Para remontarnos a un verdadero juego de Suda51, uno en el que escribió hasta la última línea del último diálogo del último rincón y que, en definitiva, podamos considerar «suyo», tenemos que remontarnos 13 años atrás. Y en realidad no tanto, porque ese juego es Killer7, y ha vuelto ahora, en 2018, accesible para todo aquel que se atreva. Killer7 es un juego irrepetible, raro, un triple A adelantado a su tiempo, pues su experimentación es más apropiada para los juegos indies que tanto conocemos ahora y no para un gigante como Capcom en 2005, cuya fe en el proyecto llevó incluso a realizar una serie de cómics y a casi producir una de figuras de acción. Killer7 tiene partes de shooter, RPG, survival horror; escoge numerosos elementos para formar algo único, un juego al que es difícil entrar por esto mismo, pero que cuando te hace «clic» y lo comprendes todo se vuelve una experiencia fascinante.
Desde el desconcertante comienzo in medias res de Angel, pasando por el ambiente enrarecido de Cloudman o la fantasía anime de Alter Ego, Killer7 nos lleva por un argumento surrealista, donde es más fácil dejarse llevar que intentar comprenderlo todo, con un apartado artístico prodigioso en su sencillez, que prescinde de texturas en favor de colores, degradados y sombras, y que ha envejecido de maravilla. No es un juego perfecto (sería imposible que un juego así lo fuera), es difícil de recomendar y no serán pocas las personas que lo detestarán, pero es algo irrepetible y cualquiera al que le interesen los videojuegos y su historia debería probarlo (y, si entra en su mundo, terminarlo). Hace mucho que se asocia a Suda51 con las animadoras con motosierras, las macarradas y el espectáculo fácil, pero poca gente sabe que en otro tiempo ese sello era garantía de un juego único, con alma, que veía la importancia de finalizar con un hombre llorando bajo la luna. In the name of Harman…
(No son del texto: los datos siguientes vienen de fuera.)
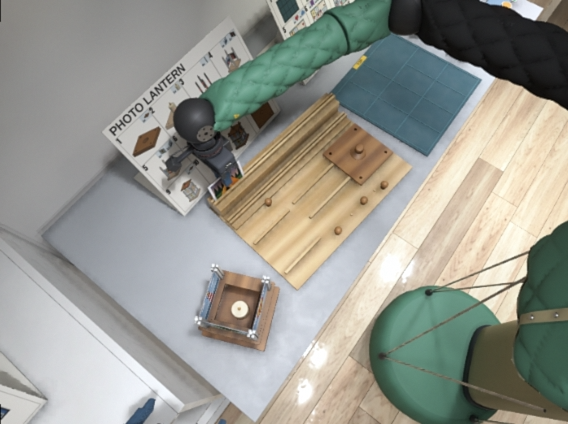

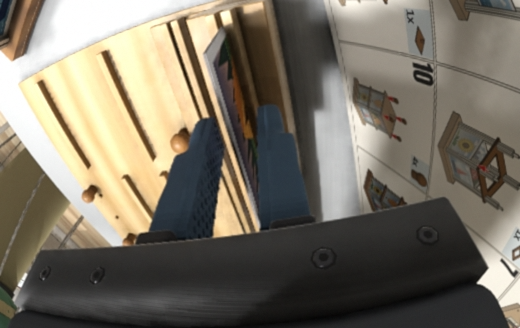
Spiderman: Un Nuevo Universo
Nunca he leído un cómic de Spiderman, nunca ha caído uno en mis manos ni me he interesado lo suficiente como para buscarlos. Desde hace poco tengo más interés en hacerlo: Spiderman me gusta cada vez más, como icono mundial, como personaje; vi de pequeño las películas de Sam Raimi (incluida la tercera, que ya a esa edad me pareció horrenda), vi Spiderman Homecoming y sus apariciones en los otros capítulos de esa enorme serie llevada al cine que son las películas de Marvel, y jugué al videojuego de PS4. En fin, me gusta Spiderman, me gusta como a tantos miles de personas ajenas a su medio de origen, gracias a sus apariciones más conocidas y millonarias, y Spider-Man: Un Nuevo Universo no ha sido una excepción. En la forma, este portento visual destaca sobre todas las películas de animación CGI occidentales, por lo general demasiado parecidas entre sí; una armonía de estilo, luz y color tan bien medida que da gusto ver en pantalla grande gracias al trabajo de artistas como Yuki Demers o Patrick O’Keefe. Esto va unido a un guión muy sencillo, pero que es disfrutable para fans de los cómics, gente más profana como yo o incluso personas que no sepan nada de Spiderman. Esta película es un grandísimo homenaje; una obra para dejarse llevar, disfrutar y pasar una muy buena tarde con uno de los más grandes personajes del planeta, que no es poco.